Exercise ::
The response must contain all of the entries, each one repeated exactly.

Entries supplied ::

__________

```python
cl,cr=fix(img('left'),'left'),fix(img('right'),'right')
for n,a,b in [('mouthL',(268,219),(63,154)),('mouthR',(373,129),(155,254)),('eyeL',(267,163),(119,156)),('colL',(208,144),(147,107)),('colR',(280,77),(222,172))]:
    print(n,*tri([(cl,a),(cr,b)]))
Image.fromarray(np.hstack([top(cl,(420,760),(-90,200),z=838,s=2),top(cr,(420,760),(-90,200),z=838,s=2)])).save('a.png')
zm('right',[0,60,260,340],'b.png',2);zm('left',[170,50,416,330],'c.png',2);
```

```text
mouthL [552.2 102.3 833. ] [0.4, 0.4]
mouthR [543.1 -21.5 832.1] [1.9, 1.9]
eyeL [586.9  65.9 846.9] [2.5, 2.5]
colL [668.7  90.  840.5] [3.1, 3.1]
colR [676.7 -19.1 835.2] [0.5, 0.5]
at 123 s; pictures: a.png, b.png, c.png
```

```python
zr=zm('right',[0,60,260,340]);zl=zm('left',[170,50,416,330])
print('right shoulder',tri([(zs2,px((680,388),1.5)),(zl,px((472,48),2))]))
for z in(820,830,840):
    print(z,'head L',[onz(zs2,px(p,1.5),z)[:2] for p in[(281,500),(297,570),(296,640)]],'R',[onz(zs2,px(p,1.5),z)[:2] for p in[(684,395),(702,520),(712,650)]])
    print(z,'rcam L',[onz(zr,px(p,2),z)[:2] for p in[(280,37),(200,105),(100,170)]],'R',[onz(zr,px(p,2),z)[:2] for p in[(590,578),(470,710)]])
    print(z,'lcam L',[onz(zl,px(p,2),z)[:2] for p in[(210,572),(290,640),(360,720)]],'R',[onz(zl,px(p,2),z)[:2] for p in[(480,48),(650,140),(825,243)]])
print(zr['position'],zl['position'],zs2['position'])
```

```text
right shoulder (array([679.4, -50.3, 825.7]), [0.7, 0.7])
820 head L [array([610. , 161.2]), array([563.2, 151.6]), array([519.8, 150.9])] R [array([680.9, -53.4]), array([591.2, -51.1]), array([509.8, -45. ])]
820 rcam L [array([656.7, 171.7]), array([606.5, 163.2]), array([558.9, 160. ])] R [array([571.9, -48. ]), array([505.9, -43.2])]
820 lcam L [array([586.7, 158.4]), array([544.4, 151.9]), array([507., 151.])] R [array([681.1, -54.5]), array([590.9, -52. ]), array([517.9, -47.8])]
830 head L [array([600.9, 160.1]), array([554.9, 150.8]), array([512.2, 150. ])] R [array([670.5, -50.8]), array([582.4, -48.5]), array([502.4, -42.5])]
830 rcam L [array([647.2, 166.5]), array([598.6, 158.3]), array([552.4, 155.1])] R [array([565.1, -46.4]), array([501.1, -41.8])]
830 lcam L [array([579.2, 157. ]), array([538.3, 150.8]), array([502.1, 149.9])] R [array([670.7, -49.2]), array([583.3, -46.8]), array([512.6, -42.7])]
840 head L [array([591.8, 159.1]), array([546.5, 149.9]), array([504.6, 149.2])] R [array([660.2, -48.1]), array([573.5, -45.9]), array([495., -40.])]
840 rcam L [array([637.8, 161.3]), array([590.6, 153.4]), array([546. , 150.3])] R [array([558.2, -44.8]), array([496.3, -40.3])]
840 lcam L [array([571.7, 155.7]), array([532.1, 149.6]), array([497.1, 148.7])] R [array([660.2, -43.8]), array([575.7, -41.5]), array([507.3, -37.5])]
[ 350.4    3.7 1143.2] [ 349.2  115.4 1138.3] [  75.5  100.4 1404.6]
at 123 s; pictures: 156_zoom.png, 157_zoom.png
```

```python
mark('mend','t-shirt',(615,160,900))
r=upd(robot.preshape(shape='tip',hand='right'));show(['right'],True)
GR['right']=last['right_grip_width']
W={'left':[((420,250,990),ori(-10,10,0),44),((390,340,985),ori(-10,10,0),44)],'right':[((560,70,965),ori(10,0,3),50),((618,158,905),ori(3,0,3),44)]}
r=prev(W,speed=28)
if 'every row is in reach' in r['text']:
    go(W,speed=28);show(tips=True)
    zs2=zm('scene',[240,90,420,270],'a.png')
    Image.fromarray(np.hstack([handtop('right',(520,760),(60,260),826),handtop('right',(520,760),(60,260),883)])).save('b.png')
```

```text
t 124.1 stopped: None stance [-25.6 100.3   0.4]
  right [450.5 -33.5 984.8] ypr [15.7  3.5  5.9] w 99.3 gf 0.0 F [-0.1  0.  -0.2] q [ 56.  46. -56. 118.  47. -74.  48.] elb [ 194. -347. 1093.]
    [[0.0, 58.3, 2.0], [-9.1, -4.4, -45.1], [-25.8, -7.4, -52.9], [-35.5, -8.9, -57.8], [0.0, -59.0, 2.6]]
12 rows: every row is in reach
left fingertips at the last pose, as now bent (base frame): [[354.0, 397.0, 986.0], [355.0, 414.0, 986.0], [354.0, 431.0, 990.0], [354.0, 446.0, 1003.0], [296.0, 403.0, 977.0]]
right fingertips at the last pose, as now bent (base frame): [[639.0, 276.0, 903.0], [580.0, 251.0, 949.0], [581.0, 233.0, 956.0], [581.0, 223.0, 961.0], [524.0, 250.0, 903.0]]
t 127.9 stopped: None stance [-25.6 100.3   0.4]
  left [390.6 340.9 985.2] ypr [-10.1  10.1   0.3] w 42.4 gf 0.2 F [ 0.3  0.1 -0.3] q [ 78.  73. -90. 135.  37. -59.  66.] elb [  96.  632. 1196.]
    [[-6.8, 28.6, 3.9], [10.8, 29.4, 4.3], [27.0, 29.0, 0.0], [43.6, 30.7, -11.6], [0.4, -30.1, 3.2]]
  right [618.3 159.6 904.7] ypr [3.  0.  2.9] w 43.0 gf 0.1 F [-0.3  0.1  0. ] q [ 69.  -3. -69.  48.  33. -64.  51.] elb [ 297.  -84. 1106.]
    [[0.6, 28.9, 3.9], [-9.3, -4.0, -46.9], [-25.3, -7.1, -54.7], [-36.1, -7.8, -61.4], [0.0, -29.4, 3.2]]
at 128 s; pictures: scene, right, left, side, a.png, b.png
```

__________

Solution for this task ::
```python
cl,cr=fix(img('left'),'left'),fix(img('right'),'right')
for n,a,b in [('mouthL',(268,219),(63,154)),('mouthR',(373,129),(155,254)),('eyeL',(267,163),(119,156)),('colL',(208,144),(147,107)),('colR',(280,77),(222,172))]:
    print(n,*tri([(cl,a),(cr,b)]))
Image.fromarray(np.hstack([top(cl,(420,760),(-90,200),z=838,s=2),top(cr,(420,760),(-90,200),z=838,s=2)])).save('a.png')
zm('right',[0,60,260,340],'b.png',2);zm('left',[170,50,416,330],'c.png',2);
```

```text
mouthL [552.2 102.3 833. ] [0.4, 0.4]
mouthR [543.1 -21.5 832.1] [1.9, 1.9]
eyeL [586.9  65.9 846.9] [2.5, 2.5]
colL [668.7  90.  840.5] [3.1, 3.1]
colR [676.7 -19.1 835.2] [0.5, 0.5]
at 123 s; pictures: a.png, b.png, c.png
```

```python
zr=zm('right',[0,60,260,340]);zl=zm('left',[170,50,416,330])
print('right shoulder',tri([(zs2,px((680,388),1.5)),(zl,px((472,48),2))]))
for z in(820,830,840):
    print(z,'head L',[onz(zs2,px(p,1.5),z)[:2] for p in[(281,500),(297,570),(296,640)]],'R',[onz(zs2,px(p,1.5),z)[:2] for p in[(684,395),(702,520),(712,650)]])
    print(z,'rcam L',[onz(zr,px(p,2),z)[:2] for p in[(280,37),(200,105),(100,170)]],'R',[onz(zr,px(p,2),z)[:2] for p in[(590,578),(470,710)]])
    print(z,'lcam L',[onz(zl,px(p,2),z)[:2] for p in[(210,572),(290,640),(360,720)]],'R',[onz(zl,px(p,2),z)[:2] for p in[(480,48),(650,140),(825,243)]])
print(zr['position'],zl['position'],zs2['position'])
```

```text
right shoulder (array([679.4, -50.3, 825.7]), [0.7, 0.7])
820 head L [array([610. , 161.2]), array([563.2, 151.6]), array([519.8, 150.9])] R [array([680.9, -53.4]), array([591.2, -51.1]), array([509.8, -45. ])]
820 rcam L [array([656.7, 171.7]), array([606.5, 163.2]), array([558.9, 160. ])] R [array([571.9, -48. ]), array([505.9, -43.2])]
820 lcam L [array([586.7, 158.4]), array([544.4, 151.9]), array([507., 151.])] R [array([681.1, -54.5]), array([590.9, -52. ]), array([517.9, -47.8])]
830 head L [array([600.9, 160.1]), array([554.9, 150.8]), array([512.2, 150. ])] R [array([670.5, -50.8]), array([582.4, -48.5]), array([502.4, -42.5])]
830 rcam L [array([647.2, 166.5]), array([598.6, 158.3]), array([552.4, 155.1])] R [array([565.1, -46.4]), array([501.1, -41.8])]
830 lcam L [array([579.2, 157. ]), array([538.3, 150.8]), array([502.1, 149.9])] R [array([670.7, -49.2]), array([583.3, -46.8]), array([512.6, -42.7])]
840 head L [array([591.8, 159.1]), array([546.5, 149.9]), array([504.6, 149.2])] R [array([660.2, -48.1]), array([573.5, -45.9]), array([495., -40.])]
840 rcam L [array([637.8, 161.3]), array([590.6, 153.4]), array([546. , 150.3])] R [array([558.2, -44.8]), array([496.3, -40.3])]
840 lcam L [array([571.7, 155.7]), array([532.1, 149.6]), array([497.1, 148.7])] R [array([660.2, -43.8]), array([575.7, -41.5]), array([507.3, -37.5])]
[ 350.4    3.7 1143.2] [ 349.2  115.4 1138.3] [  75.5  100.4 1404.6]
at 123 s; pictures: 156_zoom.png, 157_zoom.png
```

```python
mark('mend','t-shirt',(615,160,900))
r=upd(robot.preshape(shape='tip',hand='right'));show(['right'],True)
GR['right']=last['right_grip_width']
W={'left':[((420,250,990),ori(-10,10,0),44),((390,340,985),ori(-10,10,0),44)],'right':[((560,70,965),ori(10,0,3),50),((618,158,905),ori(3,0,3),44)]}
r=prev(W,speed=28)
if 'every row is in reach' in r['text']:
    go(W,speed=28);show(tips=True)
    zs2=zm('scene',[240,90,420,270],'a.png')
    Image.fromarray(np.hstack([handtop('right',(520,760),(60,260),826),handtop('right',(520,760),(60,260),883)])).save('b.png')
```

```text
t 124.1 stopped: None stance [-25.6 100.3   0.4]
  right [450.5 -33.5 984.8] ypr [15.7  3.5  5.9] w 99.3 gf 0.0 F [-0.1  0.  -0.2] q [ 56.  46. -56. 118.  47. -74.  48.] elb [ 194. -347. 1093.]
    [[0.0, 58.3, 2.0], [-9.1, -4.4, -45.1], [-25.8, -7.4, -52.9], [-35.5, -8.9, -57.8], [0.0, -59.0, 2.6]]
12 rows: every row is in reach
left fingertips at the last pose, as now bent (base frame): [[354.0, 397.0, 986.0], [355.0, 414.0, 986.0], [354.0, 431.0, 990.0], [354.0, 446.0, 1003.0], [296.0, 403.0, 977.0]]
right fingertips at the last pose, as now bent (base frame): [[639.0, 276.0, 903.0], [580.0, 251.0, 949.0], [581.0, 233.0, 956.0], [581.0, 223.0, 961.0], [524.0, 250.0, 903.0]]
t 127.9 stopped: None stance [-25.6 100.3   0.4]
  left [390.6 340.9 985.2] ypr [-10.1  10.1   0.3] w 42.4 gf 0.2 F [ 0.3  0.1 -0.3] q [ 78.  73. -90. 135.  37. -59.  66.] elb [  96.  632. 1196.]
    [[-6.8, 28.6, 3.9], [10.8, 29.4, 4.3], [27.0, 29.0, 0.0], [43.6, 30.7, -11.6], [0.4, -30.1, 3.2]]
  right [618.3 159.6 904.7] ypr [3.  0.  2.9] w 43.0 gf 0.1 F [-0.3  0.1  0. ] q [ 69.  -3. -69.  48.  33. -64.  51.] elb [ 297.  -84. 1106.]
    [[0.6, 28.9, 3.9], [-9.3, -4.0, -46.9], [-25.3, -7.1, -54.7], [-36.1, -7.8, -61.4], [0.0, -29.4, 3.2]]
at 128 s; pictures: scene, right, left, side, a.png, b.png
```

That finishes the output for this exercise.